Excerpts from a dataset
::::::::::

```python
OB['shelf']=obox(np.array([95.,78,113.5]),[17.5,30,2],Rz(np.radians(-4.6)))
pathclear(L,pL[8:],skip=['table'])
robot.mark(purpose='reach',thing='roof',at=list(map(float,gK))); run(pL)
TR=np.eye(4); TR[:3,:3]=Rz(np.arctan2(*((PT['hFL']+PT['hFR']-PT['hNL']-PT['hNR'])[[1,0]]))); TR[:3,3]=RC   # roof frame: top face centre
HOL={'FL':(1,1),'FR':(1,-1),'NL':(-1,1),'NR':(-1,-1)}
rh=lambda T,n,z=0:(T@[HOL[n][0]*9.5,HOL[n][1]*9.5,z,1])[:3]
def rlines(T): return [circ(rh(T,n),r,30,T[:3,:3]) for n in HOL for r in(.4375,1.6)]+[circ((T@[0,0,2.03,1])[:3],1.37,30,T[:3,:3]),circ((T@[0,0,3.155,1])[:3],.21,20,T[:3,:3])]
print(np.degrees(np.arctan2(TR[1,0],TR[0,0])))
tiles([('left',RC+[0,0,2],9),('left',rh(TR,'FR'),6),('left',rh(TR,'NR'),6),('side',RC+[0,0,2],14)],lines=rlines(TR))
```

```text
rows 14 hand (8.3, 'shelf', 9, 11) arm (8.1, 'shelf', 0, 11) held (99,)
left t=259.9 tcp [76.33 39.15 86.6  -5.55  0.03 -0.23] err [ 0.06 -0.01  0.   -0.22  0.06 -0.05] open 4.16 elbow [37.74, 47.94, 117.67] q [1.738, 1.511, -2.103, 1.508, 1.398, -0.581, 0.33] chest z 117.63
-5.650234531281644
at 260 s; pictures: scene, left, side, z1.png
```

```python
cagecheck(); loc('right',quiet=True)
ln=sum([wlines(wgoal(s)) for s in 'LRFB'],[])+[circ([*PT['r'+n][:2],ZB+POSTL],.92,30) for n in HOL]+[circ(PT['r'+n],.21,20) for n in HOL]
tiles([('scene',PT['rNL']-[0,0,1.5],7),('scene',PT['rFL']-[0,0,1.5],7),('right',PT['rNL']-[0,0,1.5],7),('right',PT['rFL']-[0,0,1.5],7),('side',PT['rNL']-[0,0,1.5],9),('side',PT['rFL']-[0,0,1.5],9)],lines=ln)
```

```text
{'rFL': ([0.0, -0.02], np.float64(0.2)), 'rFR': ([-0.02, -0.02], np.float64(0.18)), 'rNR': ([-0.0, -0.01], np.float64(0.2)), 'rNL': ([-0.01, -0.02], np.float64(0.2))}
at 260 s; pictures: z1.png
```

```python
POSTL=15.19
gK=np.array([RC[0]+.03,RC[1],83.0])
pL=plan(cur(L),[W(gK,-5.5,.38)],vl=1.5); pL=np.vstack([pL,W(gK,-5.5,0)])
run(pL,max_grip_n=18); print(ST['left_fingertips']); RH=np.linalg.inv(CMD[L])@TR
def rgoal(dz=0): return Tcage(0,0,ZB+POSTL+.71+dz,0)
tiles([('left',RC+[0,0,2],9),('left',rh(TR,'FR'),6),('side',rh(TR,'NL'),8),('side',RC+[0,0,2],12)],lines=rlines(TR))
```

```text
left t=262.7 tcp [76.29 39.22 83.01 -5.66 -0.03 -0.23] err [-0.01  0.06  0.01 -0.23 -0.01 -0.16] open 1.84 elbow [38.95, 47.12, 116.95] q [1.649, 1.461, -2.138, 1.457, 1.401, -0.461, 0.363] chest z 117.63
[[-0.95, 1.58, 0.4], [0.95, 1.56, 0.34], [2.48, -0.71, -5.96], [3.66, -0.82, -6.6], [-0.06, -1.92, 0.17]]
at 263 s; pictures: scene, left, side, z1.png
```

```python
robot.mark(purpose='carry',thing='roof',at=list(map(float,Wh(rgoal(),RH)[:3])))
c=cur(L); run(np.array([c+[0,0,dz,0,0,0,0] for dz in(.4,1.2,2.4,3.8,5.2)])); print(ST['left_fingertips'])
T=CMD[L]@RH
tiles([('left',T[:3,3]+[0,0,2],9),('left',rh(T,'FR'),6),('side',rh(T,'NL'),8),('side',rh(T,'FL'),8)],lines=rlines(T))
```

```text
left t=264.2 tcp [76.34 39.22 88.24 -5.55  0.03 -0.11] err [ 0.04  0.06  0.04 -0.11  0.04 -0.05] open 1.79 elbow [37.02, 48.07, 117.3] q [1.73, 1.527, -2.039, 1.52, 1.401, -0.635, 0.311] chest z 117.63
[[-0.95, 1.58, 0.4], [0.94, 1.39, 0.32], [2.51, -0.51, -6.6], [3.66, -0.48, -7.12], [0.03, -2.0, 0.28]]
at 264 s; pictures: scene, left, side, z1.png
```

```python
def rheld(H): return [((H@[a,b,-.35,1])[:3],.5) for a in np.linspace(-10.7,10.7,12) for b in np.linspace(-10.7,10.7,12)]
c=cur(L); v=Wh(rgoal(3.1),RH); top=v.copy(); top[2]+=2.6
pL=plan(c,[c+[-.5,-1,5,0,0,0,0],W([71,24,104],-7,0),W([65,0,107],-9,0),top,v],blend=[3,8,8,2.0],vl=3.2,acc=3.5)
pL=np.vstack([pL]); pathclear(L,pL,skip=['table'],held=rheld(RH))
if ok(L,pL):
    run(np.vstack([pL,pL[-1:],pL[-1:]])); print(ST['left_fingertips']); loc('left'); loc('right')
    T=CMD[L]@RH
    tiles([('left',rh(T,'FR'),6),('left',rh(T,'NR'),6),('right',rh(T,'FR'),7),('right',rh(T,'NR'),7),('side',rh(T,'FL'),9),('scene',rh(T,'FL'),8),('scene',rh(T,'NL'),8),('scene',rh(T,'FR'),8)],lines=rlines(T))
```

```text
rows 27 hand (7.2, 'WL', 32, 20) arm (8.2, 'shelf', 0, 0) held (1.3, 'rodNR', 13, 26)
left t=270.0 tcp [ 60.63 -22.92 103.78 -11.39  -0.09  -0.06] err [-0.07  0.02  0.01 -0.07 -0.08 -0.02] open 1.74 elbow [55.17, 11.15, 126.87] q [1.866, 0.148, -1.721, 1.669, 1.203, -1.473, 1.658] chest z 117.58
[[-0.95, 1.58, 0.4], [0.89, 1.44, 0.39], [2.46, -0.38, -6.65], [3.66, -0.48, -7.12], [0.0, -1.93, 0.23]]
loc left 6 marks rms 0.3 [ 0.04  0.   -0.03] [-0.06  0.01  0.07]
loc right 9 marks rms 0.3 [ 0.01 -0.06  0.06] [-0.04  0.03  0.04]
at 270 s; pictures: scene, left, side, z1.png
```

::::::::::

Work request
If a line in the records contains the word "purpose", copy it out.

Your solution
robot.mark(purpose='reach',thing='roof',at=list(map(float,gK))); run(pL)
robot.mark(purpose='carry',thing='roof',at=list(map(float,Wh(rgoal(),RH)[:3])))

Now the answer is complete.